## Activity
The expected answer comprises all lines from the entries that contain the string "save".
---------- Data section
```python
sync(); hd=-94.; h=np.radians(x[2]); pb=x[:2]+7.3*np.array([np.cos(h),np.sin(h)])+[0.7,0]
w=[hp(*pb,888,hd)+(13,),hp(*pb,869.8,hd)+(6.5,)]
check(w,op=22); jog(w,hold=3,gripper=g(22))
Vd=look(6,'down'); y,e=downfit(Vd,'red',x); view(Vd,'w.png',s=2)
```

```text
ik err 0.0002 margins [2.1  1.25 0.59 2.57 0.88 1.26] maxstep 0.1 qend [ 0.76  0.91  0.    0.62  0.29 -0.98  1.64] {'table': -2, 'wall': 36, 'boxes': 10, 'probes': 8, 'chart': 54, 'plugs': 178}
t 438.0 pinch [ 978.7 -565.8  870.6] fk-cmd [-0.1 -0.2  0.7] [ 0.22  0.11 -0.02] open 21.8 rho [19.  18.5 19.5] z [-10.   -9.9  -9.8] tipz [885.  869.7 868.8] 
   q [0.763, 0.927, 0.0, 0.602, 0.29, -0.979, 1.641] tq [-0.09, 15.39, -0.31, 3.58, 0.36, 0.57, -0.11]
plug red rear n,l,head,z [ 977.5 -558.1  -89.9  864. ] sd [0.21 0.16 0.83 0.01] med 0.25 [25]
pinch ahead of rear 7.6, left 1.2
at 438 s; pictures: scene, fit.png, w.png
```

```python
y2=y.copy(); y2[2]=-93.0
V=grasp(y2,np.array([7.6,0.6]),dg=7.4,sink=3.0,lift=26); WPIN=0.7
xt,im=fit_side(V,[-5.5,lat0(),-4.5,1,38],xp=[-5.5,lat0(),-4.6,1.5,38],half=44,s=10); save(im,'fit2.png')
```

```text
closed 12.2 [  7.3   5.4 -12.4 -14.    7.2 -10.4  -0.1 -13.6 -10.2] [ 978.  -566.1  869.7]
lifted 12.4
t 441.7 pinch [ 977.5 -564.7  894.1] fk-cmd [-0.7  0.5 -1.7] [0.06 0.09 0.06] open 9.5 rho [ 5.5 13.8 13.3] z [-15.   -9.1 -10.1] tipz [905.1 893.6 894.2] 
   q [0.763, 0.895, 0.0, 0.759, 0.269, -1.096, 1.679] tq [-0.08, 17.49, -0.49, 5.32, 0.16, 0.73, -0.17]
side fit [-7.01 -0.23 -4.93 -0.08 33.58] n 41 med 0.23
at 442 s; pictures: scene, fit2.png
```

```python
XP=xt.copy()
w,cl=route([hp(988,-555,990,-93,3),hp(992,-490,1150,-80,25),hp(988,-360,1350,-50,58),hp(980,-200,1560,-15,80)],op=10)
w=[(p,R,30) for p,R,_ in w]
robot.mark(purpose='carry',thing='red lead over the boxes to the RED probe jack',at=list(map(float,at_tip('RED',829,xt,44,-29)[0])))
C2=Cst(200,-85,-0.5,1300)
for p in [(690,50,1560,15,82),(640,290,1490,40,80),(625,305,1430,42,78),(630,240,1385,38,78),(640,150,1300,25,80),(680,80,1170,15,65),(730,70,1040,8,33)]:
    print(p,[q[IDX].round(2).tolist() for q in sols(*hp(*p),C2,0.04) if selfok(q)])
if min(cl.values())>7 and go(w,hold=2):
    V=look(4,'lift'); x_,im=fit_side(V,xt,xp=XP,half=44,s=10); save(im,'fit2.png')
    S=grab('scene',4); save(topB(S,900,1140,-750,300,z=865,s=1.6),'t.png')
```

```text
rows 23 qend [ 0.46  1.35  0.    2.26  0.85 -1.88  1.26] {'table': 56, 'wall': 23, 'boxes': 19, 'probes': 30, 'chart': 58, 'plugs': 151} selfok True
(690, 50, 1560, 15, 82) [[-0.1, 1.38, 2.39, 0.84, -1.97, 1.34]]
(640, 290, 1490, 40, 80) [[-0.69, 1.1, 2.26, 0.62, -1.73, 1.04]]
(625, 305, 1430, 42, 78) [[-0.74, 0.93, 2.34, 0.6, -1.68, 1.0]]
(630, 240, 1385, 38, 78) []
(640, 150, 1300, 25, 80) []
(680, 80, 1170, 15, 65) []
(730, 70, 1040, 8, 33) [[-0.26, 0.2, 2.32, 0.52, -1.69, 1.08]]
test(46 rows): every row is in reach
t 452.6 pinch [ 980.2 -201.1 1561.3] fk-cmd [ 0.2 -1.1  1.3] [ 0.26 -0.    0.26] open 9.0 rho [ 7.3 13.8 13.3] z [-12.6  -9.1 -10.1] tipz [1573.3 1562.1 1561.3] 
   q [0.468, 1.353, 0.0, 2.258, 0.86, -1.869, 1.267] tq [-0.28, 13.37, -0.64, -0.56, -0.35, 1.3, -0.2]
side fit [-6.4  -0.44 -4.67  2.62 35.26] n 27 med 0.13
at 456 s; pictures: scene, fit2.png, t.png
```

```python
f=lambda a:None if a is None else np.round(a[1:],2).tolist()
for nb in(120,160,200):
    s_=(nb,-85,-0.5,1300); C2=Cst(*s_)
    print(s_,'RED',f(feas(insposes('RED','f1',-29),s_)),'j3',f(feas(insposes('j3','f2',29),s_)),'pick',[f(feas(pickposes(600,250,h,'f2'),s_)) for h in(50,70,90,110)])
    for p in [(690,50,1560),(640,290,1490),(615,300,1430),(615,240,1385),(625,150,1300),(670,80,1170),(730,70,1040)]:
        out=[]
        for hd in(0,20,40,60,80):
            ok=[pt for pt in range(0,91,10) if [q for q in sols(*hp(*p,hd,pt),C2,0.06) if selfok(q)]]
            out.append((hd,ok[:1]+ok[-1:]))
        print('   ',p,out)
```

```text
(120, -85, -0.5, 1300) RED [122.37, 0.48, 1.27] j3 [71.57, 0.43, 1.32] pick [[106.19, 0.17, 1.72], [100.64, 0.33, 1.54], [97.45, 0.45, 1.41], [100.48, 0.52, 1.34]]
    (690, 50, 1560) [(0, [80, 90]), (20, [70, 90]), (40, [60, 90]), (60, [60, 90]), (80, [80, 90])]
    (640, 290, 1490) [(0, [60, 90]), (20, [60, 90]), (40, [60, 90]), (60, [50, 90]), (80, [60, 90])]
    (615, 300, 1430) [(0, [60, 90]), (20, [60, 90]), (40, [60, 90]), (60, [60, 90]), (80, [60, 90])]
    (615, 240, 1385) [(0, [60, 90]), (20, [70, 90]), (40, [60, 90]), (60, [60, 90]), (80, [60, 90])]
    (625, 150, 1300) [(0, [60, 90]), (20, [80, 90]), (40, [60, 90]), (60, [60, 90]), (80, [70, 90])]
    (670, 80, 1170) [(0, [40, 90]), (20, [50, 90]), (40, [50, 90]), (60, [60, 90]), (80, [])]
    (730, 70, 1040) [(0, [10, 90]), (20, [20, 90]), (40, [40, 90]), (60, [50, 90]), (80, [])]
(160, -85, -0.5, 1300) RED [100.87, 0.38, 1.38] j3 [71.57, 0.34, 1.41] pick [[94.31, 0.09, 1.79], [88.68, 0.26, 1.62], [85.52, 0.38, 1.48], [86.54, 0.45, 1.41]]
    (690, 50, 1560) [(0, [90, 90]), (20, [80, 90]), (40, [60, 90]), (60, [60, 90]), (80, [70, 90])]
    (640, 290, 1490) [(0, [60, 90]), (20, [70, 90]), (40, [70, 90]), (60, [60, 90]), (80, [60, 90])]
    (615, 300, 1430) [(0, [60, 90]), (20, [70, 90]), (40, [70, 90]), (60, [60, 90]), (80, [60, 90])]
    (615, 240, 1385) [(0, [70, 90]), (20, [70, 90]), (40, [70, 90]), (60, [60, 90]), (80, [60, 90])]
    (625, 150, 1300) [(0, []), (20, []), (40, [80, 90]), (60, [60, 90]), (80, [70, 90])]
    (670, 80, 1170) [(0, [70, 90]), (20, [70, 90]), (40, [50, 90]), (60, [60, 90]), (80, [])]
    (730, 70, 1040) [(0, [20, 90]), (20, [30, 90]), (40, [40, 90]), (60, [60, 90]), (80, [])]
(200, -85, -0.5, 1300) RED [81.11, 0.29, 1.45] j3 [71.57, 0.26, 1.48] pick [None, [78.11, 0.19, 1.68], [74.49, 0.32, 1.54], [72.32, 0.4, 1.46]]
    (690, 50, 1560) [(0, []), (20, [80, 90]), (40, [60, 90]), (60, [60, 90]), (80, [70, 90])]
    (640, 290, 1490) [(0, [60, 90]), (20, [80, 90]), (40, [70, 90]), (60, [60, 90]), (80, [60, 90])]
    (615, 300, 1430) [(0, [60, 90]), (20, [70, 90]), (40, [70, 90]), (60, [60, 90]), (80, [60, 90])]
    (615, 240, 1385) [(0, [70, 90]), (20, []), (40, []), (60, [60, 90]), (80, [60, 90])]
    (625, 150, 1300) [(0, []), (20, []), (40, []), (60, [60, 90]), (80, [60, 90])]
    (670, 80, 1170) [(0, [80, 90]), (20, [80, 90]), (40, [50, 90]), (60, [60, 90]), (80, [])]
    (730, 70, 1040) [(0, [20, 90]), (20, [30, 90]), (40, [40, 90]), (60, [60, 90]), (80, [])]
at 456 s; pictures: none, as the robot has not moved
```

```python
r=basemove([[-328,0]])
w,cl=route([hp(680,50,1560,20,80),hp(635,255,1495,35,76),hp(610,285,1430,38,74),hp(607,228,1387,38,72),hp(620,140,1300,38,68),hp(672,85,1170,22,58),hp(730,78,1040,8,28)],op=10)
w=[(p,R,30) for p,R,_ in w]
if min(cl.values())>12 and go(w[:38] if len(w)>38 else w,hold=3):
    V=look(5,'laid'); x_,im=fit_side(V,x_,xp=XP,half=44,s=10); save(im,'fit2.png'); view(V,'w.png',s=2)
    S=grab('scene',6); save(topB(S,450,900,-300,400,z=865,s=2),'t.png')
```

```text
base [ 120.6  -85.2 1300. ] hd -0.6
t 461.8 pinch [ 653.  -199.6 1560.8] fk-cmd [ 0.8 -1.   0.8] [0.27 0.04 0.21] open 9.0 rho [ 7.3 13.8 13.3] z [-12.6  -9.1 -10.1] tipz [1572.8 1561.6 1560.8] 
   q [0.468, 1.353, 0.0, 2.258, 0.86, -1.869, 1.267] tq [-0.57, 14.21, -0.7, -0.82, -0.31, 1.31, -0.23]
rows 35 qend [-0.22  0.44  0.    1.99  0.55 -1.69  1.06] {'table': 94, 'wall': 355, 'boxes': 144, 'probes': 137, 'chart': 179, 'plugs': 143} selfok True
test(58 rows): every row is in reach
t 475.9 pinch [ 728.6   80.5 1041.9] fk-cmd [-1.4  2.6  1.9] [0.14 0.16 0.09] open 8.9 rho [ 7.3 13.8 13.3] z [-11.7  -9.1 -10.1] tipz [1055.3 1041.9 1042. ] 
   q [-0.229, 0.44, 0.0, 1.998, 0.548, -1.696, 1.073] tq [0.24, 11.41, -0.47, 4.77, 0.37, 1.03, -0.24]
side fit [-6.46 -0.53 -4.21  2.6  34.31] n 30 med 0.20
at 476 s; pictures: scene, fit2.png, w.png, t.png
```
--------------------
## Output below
xt,im=fit_side(V,[-5.5,lat0(),-4.5,1,38],xp=[-5.5,lat0(),-4.6,1.5,38],half=44,s=10); save(im,'fit2.png')
    V=look(4,'lift'); x_,im=fit_side(V,xt,xp=XP,half=44,s=10); save(im,'fit2.png')
    S=grab('scene',4); save(topB(S,900,1140,-750,300,z=865,s=1.6),'t.png')
    V=look(5,'laid'); x_,im=fit_side(V,x_,xp=XP,half=44,s=10); save(im,'fit2.png'); view(V,'w.png',s=2)
    S=grab('scene',6); save(topB(S,450,900,-300,400,z=865,s=2),'t.png')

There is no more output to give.